- North American PS2 cover art
- Developers: Rage Newcastle (PS2, Xbox) Steel Monkeys (GCN) Virtucraft (GBA)
- Publishers: PAL: Rage Software; NA: Ubi Soft;
- Platforms: Xbox; Game Boy Advance; PlayStation 2; GameCube;
- Release: Xbox PAL: October 18, 2002; NA: November 12, 2002; Game Boy Advance PAL: October 25, 2002; NA: November 14, 2002; PlayStation 2 PAL: November 15, 2002; NA: November 19, 2002; GameCube NA: November 14, 2002; PAL: November 22, 2002;
- Genre: Fighting
- Modes: Single-player, multiplayer

= Rocky (2002 video game) =

Rocky is a fighting video game published by Rage Software and released in 2002. The game is based on the Rocky franchise.

In the game the player controls Rocky Balboa on his journey from a club fighter, facing opponents like Spider Rico, until his championship bout against Apollo Creed and beyond. The game sticks closely to the movies, with all included characters being at least mentioned in the movies. In at least the PAL markets the PlayStation 2 and Xbox versions of the game were packaged alongside the original Rocky DVD release. A sequel was also made, called Rocky Legends (2004).

== Gameplay ==
The gameplay mirrors that of other boxing games of its generation.

In Story Mode, the player takes control of Rocky Balboa fighting many opponents, either new or already existent within the film series. Regular boxing match rules apply to any fight: winning depends on how many punches the player has landed or if the opponent has been knocked down and not gotten up within a ten-second time limit. The maximum number of rounds in a match is 15, and a round may last for a maximum of 180 seconds. Story Mode also includes training minigames, where the player can increase Rocky's stats. Each individual minigame increases a specific stat:

- Punching Mitts: Strength
- Speed Bag: Speed
- Skipping: Stamina
- Sit ups: Determination
- Heavy Bag: Movement

Besides Story Mode, other modes include Exhibition Match, Sparring, and Knockout Tournament.

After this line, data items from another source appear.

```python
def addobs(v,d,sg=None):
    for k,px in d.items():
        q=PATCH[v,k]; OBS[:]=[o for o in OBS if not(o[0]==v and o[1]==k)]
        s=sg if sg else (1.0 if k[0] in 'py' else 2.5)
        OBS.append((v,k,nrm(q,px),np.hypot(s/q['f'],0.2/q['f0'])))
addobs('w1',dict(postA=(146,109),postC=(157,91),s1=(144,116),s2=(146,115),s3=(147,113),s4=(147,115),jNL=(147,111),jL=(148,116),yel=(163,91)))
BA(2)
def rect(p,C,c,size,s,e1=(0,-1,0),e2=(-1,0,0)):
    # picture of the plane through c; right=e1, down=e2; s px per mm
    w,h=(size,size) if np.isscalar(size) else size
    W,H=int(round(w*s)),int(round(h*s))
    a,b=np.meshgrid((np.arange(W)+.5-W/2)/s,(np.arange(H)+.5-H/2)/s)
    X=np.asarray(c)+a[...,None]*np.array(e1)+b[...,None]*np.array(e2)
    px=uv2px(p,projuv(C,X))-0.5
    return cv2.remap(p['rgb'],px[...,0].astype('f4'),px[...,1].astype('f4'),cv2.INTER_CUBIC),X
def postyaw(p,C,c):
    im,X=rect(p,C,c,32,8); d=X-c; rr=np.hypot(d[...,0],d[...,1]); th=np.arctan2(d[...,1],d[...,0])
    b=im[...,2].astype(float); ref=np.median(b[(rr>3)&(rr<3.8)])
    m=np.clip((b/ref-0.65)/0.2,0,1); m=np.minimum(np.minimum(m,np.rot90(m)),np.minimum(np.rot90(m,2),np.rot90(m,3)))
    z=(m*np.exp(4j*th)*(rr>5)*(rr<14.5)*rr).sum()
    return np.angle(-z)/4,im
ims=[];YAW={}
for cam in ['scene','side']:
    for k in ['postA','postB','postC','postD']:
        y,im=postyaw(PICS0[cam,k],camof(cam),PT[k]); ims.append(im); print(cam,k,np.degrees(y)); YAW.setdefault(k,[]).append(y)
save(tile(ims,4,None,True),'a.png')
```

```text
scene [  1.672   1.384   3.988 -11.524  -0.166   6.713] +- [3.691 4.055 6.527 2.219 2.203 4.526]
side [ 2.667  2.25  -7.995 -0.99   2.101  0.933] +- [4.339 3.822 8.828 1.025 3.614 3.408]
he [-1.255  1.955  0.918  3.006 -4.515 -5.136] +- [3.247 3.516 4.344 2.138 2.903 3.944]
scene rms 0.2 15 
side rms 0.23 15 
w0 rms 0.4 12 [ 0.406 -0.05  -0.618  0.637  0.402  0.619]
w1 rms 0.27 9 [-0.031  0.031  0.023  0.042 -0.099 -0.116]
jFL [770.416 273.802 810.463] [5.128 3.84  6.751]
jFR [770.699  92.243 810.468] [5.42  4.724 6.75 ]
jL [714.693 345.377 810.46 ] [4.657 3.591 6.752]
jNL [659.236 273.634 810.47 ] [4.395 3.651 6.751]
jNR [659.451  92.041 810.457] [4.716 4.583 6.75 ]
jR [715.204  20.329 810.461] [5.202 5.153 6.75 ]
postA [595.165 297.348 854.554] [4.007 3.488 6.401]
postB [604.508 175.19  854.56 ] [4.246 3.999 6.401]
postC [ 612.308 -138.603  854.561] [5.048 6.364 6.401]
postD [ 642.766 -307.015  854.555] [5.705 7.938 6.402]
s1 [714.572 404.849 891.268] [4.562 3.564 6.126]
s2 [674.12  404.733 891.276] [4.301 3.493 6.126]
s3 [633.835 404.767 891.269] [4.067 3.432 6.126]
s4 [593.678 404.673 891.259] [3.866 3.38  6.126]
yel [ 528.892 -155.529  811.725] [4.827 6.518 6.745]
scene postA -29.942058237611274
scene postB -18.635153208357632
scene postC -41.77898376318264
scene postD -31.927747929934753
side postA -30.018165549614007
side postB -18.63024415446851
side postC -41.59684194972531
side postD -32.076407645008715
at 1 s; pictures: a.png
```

== Audio and video content used from the film series ==
The game's intro movie features film footage edited from the first five movies showing the main boxers and ends with an advert for the Rocky DVD. The remaining five cutscenes feature CGI footage using the in-game character models and original film audio recreating segments from the films. The 1976 song "Gonna Fly Now" is the only one from the movie series featured in the game, the rest of the score being created in-house.

== Development ==
The game was developed for Xbox and PlayStation 2 at the Newcastle upon Tyne studio of Rage Software in England. A derivative GameCube conversion was developed by Steel Monkeys in Scotland, and a Game Boy Advance version with different gameplay by Virtucraft. It was published by Rage Software, and in the US additionally by Ubi Soft.

== Reception ==

Rocky received "mixed or average" reviews, according to review aggregator website Metacritic. GameRankings gave it a score of 78.75% for the Xbox version, 76.61% for the PlayStation 2 version, 72.30% for the GameCube version, and 58.63% for the Game Boy Advance version.

Owing to positive critical reception and sales, after the closure of Rage Software the developers of the lead version formed Venom Games to create a sequel, Rocky Legends (2004), this time published directly by Ubisoft.

Aggregate scores
| Aggregator | Score |
|---|---|
| GameRankings | (Xbox) 78.75% (PS2) 76.61% (GC) 72.30% (GBA) 58.63% |
| Metacritic | (Xbox) 74/100 (PS2) 74/100 (GC) 74/100 (GBA) 63/100 |

Review scores
| Publication | Score |
|---|---|
| AllGame | 3/5 (GBA) 2/5 |
| Edge | 8/10 |
| Electronic Gaming Monthly | 7/10 |
| Eurogamer | 8/10 |
| Game Informer | (GBA) 7.5/10 (Xbox) 7/10 |
| GameSpot | (GBA) 5.7/10 5.5/10 |
| GameSpy | (Xbox) 4/5 3.5/5 (PS2) 3/5 |
| GameZone | (PS2) 9.1/10 (GC) 9/10 (Xbox) 7.8/10 (GBA) 6.9/10 |
| IGN | (Xbox) 8.7/10 (GC) 8.5/10 (PS2) 8.3/10 |
| Nintendo Power | (GC) 3.9/5 (GBA) 3.2/5 |
| Official U.S. PlayStation Magazine | 4/5 |
| Official Xbox Magazine (US) | 7.3/10 |
| Entertainment Weekly | B− |

== Sequel ==

A sequel to the game, titled Rocky Legends (2004), was released for the PlayStation 2 and Xbox on September 28, 2004. It was developed by Venom Games and published by Ubisoft.